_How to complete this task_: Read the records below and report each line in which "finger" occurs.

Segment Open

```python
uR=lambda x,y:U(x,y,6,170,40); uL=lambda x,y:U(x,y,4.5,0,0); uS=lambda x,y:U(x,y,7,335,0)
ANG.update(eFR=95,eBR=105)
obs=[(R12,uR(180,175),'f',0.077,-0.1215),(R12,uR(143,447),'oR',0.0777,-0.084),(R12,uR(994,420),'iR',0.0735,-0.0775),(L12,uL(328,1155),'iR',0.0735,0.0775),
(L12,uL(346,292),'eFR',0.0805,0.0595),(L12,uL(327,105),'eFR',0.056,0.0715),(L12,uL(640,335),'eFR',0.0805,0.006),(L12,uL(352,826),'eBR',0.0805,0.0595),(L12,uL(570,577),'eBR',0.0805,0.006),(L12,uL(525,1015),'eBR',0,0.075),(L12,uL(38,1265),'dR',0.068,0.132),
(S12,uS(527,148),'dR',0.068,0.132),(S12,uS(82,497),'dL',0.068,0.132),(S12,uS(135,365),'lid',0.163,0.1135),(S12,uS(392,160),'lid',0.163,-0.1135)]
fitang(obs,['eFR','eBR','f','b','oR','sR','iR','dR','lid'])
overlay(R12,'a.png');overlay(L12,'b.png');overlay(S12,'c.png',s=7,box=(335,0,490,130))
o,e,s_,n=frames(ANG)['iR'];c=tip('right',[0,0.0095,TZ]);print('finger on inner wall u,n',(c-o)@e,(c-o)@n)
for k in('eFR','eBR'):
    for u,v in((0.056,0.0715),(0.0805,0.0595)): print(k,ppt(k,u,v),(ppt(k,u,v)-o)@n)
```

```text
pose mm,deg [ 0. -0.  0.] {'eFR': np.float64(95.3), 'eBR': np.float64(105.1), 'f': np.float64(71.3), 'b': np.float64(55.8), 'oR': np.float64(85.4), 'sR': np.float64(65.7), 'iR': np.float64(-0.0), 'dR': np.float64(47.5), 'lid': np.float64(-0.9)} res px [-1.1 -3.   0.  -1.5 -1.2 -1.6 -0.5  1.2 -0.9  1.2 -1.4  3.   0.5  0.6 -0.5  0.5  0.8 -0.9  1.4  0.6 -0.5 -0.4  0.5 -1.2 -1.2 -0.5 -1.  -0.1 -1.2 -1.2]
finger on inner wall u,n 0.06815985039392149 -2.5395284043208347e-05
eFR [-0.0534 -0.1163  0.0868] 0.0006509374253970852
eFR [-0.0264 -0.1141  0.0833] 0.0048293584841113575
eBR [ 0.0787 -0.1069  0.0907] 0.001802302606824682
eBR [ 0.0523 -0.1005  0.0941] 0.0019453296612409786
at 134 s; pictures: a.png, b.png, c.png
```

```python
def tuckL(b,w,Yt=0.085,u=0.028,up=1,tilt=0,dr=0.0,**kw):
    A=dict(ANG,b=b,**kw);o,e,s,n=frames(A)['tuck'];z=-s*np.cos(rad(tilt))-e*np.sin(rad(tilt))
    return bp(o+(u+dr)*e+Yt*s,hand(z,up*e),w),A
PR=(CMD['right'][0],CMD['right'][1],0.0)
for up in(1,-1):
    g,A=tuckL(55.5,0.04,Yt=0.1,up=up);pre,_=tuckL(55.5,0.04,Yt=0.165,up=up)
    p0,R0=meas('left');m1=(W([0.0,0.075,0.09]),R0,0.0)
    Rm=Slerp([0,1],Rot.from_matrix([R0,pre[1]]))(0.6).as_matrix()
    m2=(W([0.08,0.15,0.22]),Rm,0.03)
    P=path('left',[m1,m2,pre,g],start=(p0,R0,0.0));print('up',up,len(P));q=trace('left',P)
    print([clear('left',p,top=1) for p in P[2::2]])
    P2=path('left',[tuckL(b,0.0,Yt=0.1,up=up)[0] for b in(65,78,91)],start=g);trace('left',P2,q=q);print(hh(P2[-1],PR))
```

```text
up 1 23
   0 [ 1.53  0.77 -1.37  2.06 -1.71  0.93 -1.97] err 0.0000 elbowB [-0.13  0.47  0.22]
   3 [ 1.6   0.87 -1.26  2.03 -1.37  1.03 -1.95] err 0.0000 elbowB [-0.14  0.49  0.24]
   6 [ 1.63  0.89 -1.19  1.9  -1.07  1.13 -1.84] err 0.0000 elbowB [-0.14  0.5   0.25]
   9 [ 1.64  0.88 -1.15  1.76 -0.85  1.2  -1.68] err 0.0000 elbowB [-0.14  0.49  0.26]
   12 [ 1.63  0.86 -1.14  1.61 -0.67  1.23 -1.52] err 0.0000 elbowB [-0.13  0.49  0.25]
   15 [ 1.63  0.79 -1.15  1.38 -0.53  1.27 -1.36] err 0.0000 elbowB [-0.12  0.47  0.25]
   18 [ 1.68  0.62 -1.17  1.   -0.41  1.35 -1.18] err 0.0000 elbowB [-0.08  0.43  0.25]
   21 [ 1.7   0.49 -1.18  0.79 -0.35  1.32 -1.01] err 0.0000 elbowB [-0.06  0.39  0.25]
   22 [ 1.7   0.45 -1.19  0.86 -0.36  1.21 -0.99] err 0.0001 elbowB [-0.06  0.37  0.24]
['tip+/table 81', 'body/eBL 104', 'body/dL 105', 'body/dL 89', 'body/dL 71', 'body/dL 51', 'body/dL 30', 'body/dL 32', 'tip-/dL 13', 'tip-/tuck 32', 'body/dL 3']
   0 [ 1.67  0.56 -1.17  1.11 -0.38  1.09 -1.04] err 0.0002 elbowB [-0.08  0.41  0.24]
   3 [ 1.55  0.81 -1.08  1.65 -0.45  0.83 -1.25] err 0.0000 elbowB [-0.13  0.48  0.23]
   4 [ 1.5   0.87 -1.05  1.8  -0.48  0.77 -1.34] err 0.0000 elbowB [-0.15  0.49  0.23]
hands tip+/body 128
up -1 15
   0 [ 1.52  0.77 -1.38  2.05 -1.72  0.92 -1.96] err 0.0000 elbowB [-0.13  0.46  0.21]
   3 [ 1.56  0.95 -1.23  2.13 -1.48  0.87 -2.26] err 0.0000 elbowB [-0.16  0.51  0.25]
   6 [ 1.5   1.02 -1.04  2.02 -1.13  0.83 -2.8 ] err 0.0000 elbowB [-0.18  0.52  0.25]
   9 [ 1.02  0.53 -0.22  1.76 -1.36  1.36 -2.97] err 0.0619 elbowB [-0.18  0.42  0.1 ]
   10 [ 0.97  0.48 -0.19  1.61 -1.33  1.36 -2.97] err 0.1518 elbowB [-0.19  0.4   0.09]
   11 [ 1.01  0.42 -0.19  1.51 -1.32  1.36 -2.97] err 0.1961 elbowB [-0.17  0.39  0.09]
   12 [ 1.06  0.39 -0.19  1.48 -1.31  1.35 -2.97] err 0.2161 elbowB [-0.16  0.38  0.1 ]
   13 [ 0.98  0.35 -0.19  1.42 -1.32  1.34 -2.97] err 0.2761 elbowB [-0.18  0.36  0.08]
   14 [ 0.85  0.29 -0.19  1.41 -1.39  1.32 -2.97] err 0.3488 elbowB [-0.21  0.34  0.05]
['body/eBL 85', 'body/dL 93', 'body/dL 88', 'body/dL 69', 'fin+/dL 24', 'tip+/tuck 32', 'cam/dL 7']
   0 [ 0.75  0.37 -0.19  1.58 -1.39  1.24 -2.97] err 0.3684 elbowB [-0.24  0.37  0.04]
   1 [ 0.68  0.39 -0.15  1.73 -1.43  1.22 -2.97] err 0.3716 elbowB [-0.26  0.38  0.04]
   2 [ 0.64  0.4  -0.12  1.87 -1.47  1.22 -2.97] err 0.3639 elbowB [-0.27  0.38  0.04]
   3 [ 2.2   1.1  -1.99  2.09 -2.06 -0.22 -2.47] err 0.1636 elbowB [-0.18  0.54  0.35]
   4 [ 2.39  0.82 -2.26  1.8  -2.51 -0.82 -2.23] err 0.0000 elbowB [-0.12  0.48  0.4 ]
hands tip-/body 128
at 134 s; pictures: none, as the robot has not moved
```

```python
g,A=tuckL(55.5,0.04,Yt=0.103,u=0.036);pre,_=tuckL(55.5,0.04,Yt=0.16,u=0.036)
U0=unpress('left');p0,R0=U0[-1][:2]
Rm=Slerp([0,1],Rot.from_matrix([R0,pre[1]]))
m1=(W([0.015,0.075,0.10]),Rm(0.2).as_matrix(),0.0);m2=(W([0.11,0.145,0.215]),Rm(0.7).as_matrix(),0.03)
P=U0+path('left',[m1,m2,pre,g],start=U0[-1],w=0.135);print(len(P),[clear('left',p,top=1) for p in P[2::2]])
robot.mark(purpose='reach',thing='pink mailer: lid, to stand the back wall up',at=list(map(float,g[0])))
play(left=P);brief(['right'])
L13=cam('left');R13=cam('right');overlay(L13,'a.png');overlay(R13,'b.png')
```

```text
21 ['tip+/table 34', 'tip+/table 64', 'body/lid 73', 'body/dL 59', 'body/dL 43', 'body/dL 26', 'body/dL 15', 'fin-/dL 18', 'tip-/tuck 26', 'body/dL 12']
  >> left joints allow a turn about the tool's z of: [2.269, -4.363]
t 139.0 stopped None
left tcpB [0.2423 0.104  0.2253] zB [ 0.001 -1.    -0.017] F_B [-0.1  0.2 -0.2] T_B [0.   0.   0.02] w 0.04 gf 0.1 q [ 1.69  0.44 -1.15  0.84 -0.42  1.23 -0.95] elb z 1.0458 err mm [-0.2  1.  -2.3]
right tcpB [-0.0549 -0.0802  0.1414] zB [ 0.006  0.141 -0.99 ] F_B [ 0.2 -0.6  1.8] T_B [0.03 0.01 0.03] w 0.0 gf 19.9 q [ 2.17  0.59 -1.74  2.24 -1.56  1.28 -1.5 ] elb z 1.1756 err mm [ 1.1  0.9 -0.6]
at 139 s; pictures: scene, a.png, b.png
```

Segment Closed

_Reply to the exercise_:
o,e,s_,n=frames(ANG)['iR'];c=tip('right',[0,0.0095,TZ]);print('finger on inner wall u,n',(c-o)@e,(c-o)@n)
finger on inner wall u,n 0.06815985039392149 -2.5395284043208347e-05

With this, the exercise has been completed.